Капитан Шесней болел подагрой; с годами болезнь повторялась чаще и припадки его становились мучительнее. Однажды, по приезде в Венок-Сюд, капитан сильно заболел, послал за доктором своего старого слугу, негра Помпея.
Не зная никого в городе, Помпей где-то справился и ему указали на братьев Грей, но он ни одного из них не застал дома. Возвращаясь от них, Помпей заметил вывеску у Карлтона и привел его к больному. Вот какой случай свел Карлтона с капитаном. Припадки капитана часто возобновлялись зимой и молодой доктор сделался своим человеком в семействе.
Небольшой домик с хорошеньким садиком, занимаемый капитаном Шесней, имел приветливый вид и представлял собой уютный утолок. Войдя в сад через комнату, Карлтон заглянул в окна гостиной. Она была слабо освещена огнем камина, комната же капитана была ярко освещена.
Старый негр сильно обрадовался доктору.
– А меня послали было за Греем, – сказал он шепотом.
Карлтон на это сообщение презрительно кивнул головою и поднялся к капитану. Он нашел его в постели. Несколько дней тому назад Карлтон оставил его оправляющимся после сильнейшего припадка подагры.
В посвящении доктора теперь не было необходимости. Но капитан, раздражительный от болезни вообще, сделался особенно нетерпеливым во время своего выздоровления. В постели лежал человек небольшого роста, с блестящими черными глазами, с седыми бровями и густыми белыми волосами. Одна из дочерей капитана, Лора, сидела у кровати.

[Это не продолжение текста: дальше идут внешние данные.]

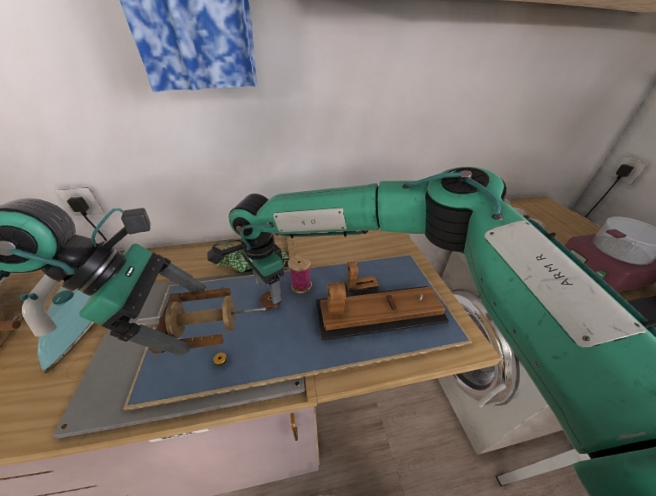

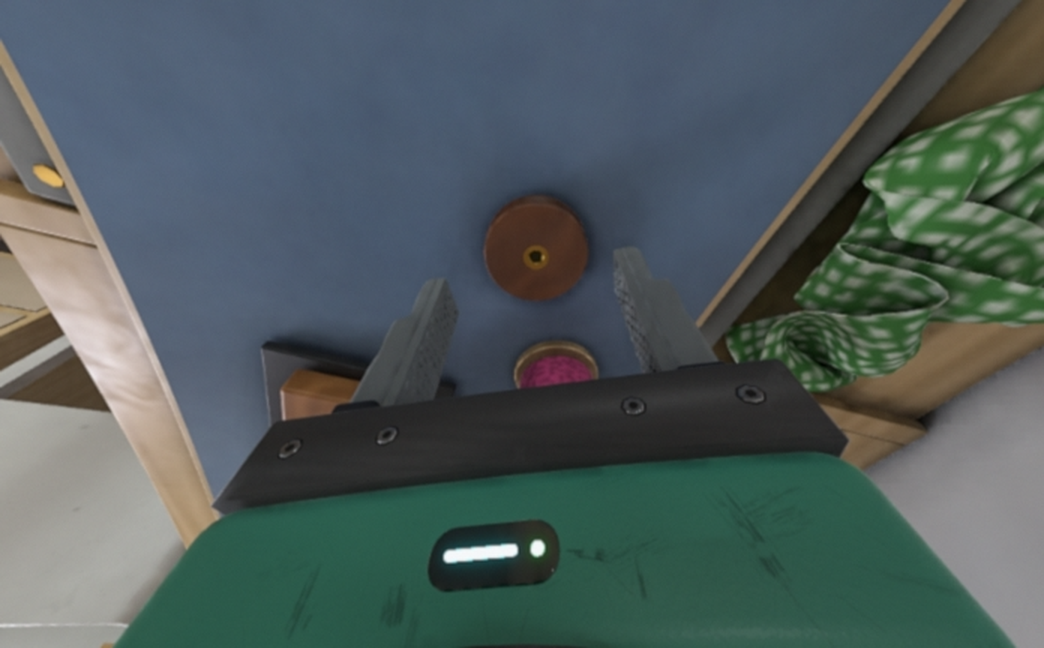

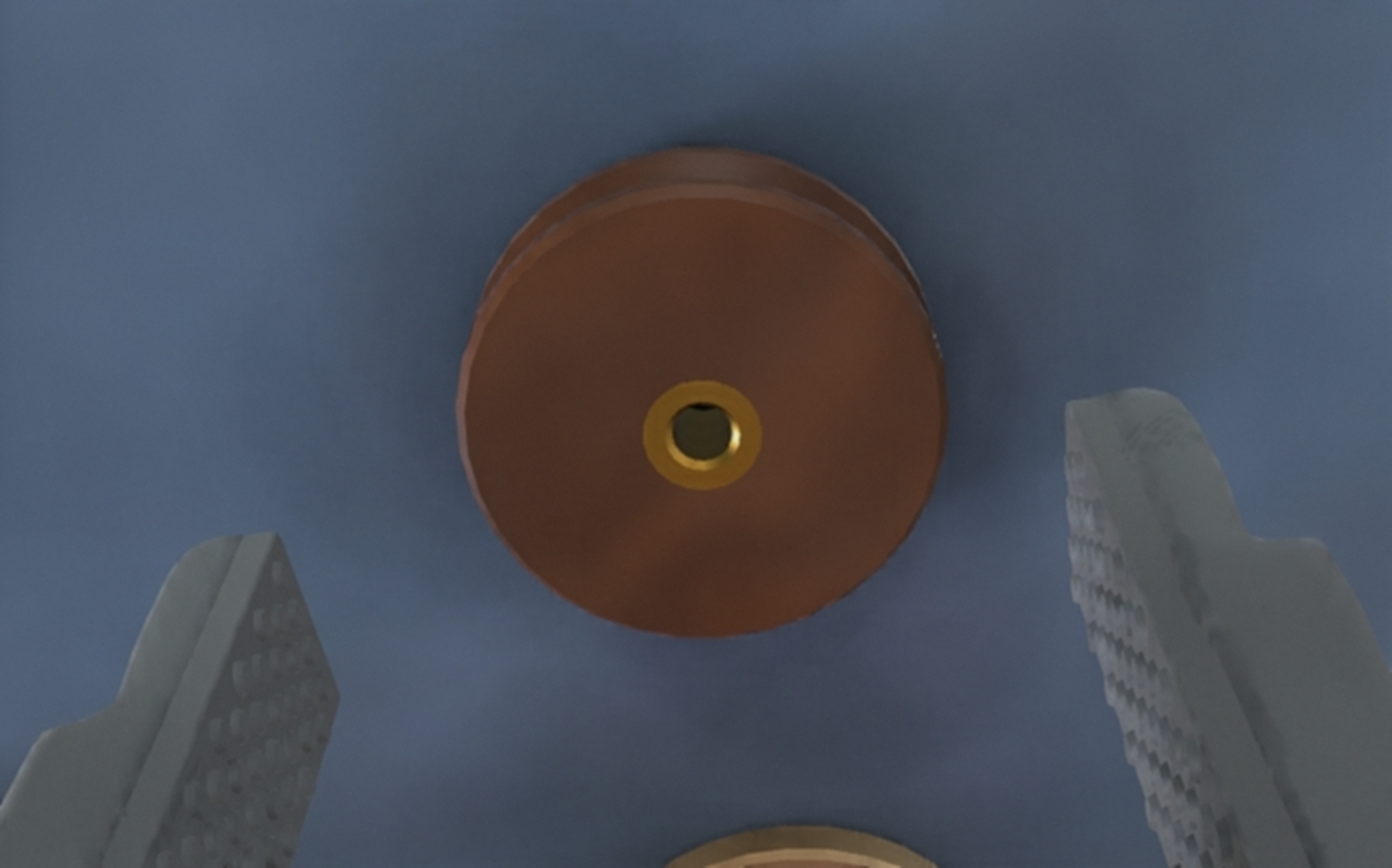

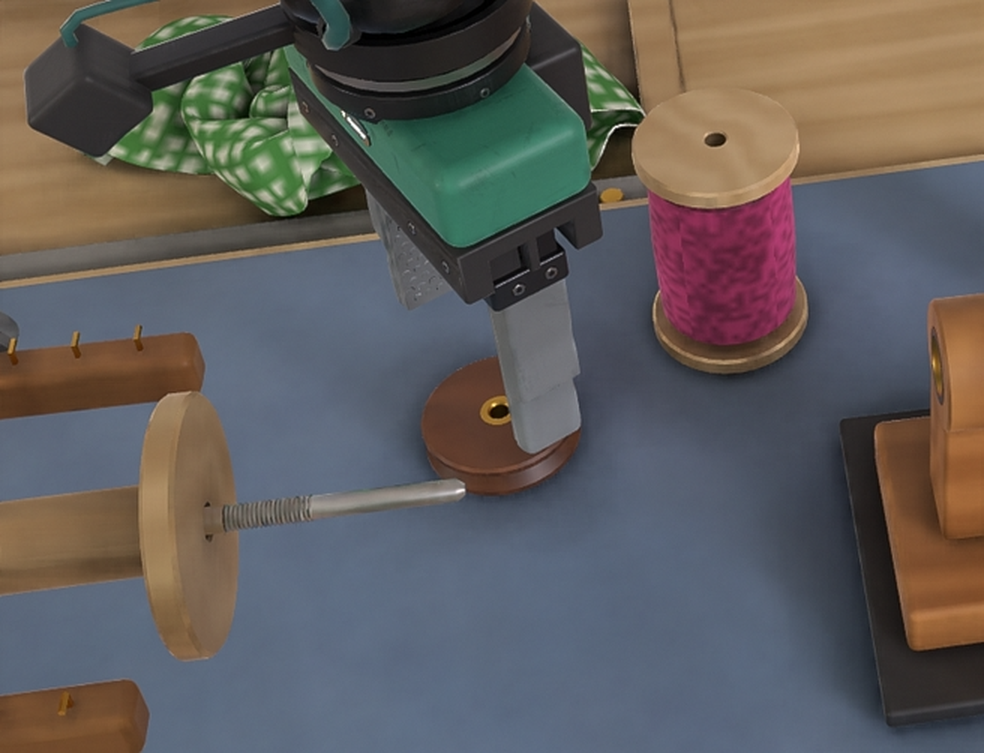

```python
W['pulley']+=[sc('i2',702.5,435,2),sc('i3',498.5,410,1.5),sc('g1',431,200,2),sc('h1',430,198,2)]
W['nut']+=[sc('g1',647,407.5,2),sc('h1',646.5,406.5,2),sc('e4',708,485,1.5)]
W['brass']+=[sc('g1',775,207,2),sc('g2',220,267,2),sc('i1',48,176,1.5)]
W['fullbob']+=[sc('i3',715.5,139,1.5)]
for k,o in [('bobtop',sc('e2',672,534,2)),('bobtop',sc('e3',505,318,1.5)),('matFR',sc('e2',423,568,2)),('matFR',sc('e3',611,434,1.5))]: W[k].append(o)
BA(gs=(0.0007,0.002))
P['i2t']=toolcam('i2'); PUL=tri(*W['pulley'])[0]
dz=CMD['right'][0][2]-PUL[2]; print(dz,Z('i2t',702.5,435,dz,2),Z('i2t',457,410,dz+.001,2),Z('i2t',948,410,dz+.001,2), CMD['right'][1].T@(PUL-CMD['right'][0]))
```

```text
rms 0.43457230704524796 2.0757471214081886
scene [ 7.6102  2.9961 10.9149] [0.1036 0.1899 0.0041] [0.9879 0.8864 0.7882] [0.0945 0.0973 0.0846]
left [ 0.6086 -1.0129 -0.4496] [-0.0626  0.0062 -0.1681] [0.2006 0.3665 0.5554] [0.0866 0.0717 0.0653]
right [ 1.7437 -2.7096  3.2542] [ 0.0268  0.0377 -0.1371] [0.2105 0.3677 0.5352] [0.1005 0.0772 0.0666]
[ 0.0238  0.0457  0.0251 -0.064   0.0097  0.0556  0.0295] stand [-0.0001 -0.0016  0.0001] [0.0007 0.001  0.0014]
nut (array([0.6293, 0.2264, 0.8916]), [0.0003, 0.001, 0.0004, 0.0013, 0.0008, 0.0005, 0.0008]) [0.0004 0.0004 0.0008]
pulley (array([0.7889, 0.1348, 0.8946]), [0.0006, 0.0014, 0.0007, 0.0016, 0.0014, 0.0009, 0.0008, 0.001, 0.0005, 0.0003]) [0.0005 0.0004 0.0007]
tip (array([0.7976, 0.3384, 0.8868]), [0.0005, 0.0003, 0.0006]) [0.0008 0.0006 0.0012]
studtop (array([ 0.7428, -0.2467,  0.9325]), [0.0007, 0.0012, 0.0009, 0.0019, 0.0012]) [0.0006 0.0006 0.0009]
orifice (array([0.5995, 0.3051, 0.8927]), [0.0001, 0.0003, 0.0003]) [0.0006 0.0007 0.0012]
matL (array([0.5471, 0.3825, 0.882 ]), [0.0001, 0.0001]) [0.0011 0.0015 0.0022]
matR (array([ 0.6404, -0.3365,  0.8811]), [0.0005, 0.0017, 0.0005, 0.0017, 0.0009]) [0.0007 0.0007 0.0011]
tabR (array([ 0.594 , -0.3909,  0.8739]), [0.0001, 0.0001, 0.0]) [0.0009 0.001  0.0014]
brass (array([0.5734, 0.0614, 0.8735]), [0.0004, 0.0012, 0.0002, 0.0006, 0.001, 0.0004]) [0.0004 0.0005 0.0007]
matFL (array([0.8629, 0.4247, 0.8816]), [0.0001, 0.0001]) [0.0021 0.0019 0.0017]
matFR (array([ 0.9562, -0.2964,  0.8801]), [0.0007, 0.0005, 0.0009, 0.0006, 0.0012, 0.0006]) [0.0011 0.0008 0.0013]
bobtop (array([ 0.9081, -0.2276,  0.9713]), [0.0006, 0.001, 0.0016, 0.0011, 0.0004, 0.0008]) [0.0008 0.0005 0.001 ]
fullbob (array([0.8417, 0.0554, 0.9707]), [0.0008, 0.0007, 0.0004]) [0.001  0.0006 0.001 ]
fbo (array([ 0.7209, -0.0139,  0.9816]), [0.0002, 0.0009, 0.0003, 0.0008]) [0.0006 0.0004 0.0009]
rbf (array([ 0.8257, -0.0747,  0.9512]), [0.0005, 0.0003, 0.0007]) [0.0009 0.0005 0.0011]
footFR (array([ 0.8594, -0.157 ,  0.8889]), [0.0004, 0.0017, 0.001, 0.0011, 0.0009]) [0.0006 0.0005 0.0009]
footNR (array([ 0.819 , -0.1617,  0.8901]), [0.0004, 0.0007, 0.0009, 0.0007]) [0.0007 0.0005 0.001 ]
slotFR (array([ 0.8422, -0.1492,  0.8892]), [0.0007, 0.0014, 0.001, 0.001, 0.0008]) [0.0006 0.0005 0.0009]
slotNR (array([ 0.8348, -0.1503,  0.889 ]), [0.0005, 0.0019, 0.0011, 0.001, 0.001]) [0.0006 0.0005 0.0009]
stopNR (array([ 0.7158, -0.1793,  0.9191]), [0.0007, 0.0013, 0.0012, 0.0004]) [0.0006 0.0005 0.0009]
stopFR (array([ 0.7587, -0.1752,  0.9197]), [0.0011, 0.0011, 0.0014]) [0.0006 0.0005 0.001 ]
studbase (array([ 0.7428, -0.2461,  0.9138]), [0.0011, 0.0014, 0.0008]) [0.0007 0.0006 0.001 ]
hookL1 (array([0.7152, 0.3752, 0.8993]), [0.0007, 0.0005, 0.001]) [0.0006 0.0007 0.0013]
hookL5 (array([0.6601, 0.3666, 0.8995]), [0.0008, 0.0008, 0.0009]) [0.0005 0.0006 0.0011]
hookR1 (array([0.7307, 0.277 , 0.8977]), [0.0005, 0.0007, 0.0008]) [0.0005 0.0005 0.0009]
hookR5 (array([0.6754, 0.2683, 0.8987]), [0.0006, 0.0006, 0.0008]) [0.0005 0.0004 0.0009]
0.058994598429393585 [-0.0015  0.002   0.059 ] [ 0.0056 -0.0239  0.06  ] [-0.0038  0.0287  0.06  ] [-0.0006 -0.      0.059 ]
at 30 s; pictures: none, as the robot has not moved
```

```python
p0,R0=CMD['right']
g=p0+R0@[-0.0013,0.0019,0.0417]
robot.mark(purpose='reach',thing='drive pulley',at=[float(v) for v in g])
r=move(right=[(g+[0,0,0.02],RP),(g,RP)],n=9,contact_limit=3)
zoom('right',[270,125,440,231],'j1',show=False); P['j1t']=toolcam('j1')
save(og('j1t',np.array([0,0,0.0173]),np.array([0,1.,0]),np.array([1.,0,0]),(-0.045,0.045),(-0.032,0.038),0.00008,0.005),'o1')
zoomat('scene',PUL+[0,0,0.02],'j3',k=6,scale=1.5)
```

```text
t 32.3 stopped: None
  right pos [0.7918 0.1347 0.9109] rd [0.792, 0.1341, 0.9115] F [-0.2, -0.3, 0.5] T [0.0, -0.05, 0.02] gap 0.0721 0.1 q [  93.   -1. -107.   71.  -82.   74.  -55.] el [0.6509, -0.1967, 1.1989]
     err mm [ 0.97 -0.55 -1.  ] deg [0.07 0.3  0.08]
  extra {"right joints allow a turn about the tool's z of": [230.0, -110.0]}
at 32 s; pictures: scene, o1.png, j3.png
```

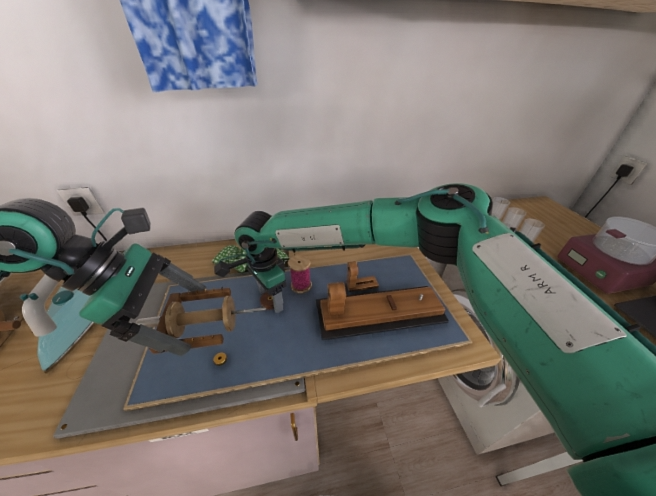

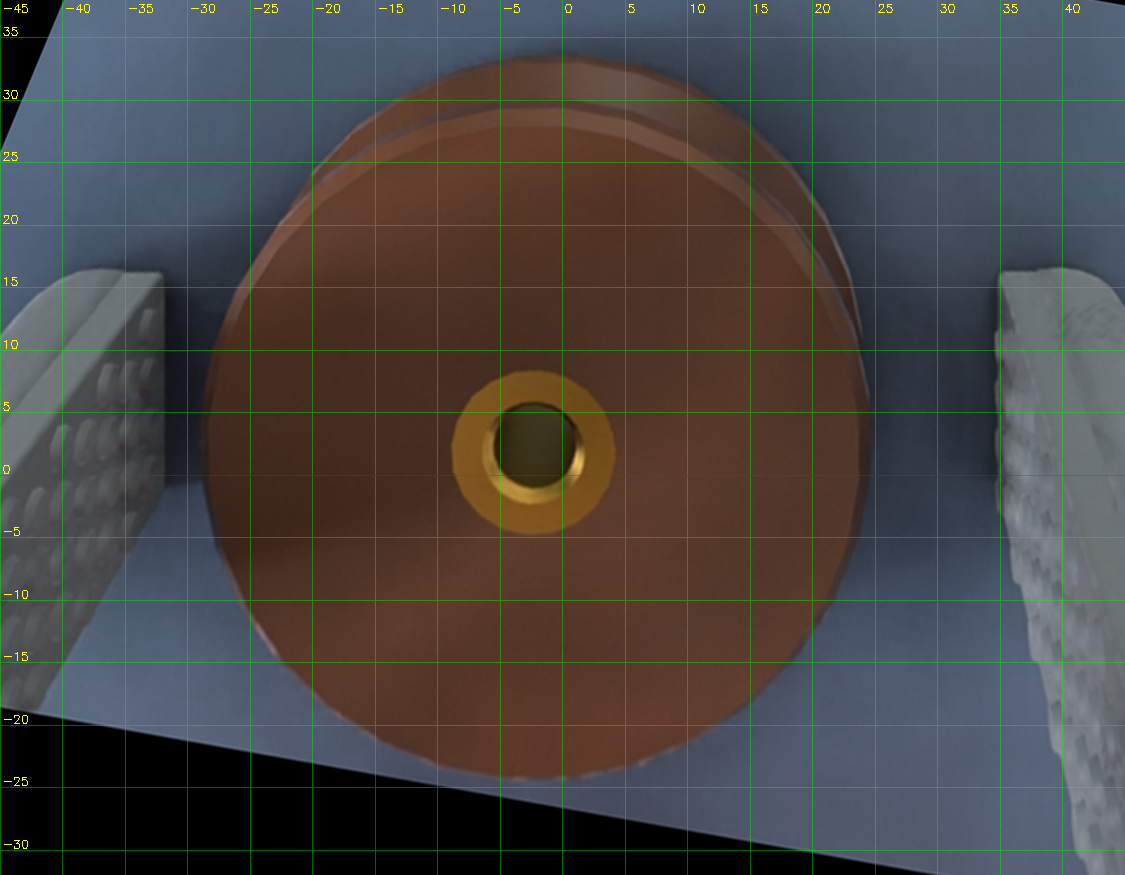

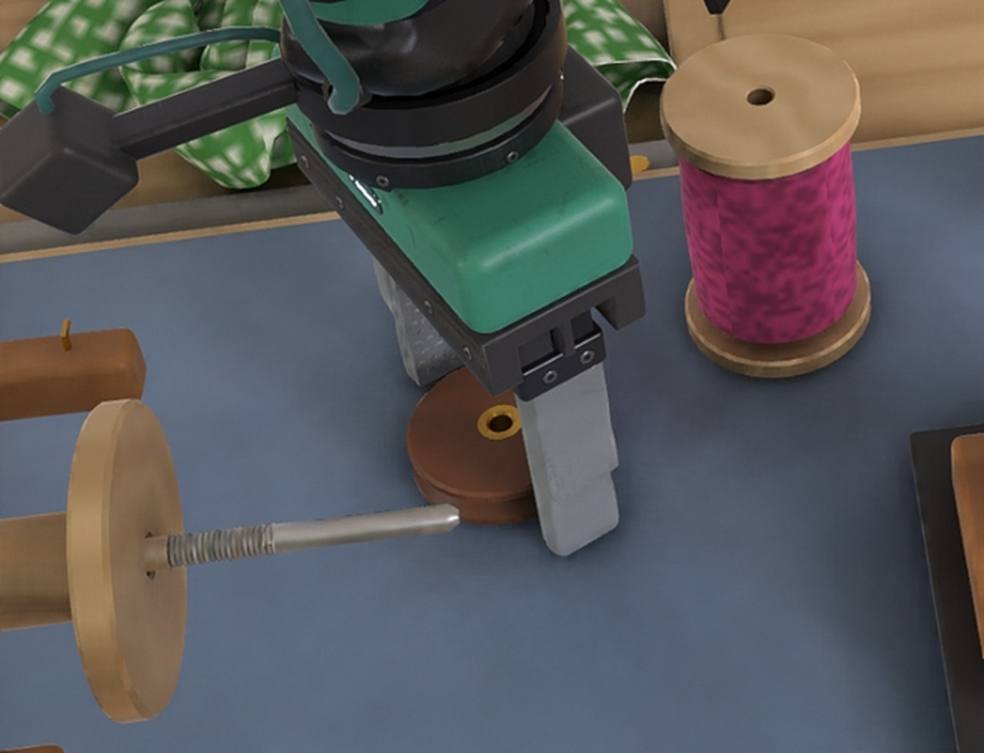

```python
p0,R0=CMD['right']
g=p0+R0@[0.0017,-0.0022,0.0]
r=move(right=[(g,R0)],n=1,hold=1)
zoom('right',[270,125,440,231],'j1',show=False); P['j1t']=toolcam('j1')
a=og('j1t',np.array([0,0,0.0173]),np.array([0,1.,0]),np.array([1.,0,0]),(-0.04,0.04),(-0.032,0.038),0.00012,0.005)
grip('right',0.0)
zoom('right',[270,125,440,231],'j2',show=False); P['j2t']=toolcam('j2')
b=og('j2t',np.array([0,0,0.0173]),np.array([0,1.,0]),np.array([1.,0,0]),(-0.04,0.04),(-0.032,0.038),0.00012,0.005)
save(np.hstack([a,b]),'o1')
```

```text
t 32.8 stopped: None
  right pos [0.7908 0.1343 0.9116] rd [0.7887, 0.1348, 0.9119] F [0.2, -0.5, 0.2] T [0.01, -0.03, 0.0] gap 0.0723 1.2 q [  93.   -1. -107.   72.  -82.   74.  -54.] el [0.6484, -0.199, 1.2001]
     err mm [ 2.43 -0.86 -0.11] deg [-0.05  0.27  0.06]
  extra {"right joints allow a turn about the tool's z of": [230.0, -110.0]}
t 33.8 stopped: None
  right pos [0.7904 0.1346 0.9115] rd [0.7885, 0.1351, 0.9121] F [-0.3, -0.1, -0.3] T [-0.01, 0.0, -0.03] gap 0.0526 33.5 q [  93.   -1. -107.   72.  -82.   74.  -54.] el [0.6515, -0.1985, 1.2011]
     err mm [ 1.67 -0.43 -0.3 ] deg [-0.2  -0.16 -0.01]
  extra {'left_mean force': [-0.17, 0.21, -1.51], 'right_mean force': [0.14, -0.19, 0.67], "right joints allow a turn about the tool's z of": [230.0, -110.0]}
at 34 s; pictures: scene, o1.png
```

Про нее-то и говорила мистрис Гульд, называя ее «красавицей». Лора, действительно, была красавица, с большими черными глазами, блеск которых затмевал кротость их. Едва успела она поменяться поклоном с вошедшим доктором, как к ней обратился капитан и сказал: «Оставь нас, Лора».
Она слегка поклонилась и вышла.
Карлтон сел против капитана Шесней и выжидал, когда пройдет взрыв его гнева.
– Я не мог быть у вас, капитан, – сказал он спокойно, когда, наконец, капитан утих. Надо заметить, что Карлтон всегда умел владеть собой в присутствии капитана, никогда не теряя притом своей обычной важности.
– Отец меня вызвал в Лондон телеграммой; он сильно болен и я боялся не застать его в живых. Это, без сомнения, объясняет вам причину, по которой я не мог явиться тотчас же по вашему приглашению.
– Я тоже мог умереть, – проворчал капитан.
– Извините, милостивый государь, вы, слава Богу, далеки от смерти, а если бы я и боялся за вас, то наверно предупредил бы об этом одного из Греев.
– Да, если бы вы не приехали сегодня вечером, я бы и сам за ними послал; подумать ужасно о том, что я тут лежу и… такие страдания, да еще доктора при мне нет.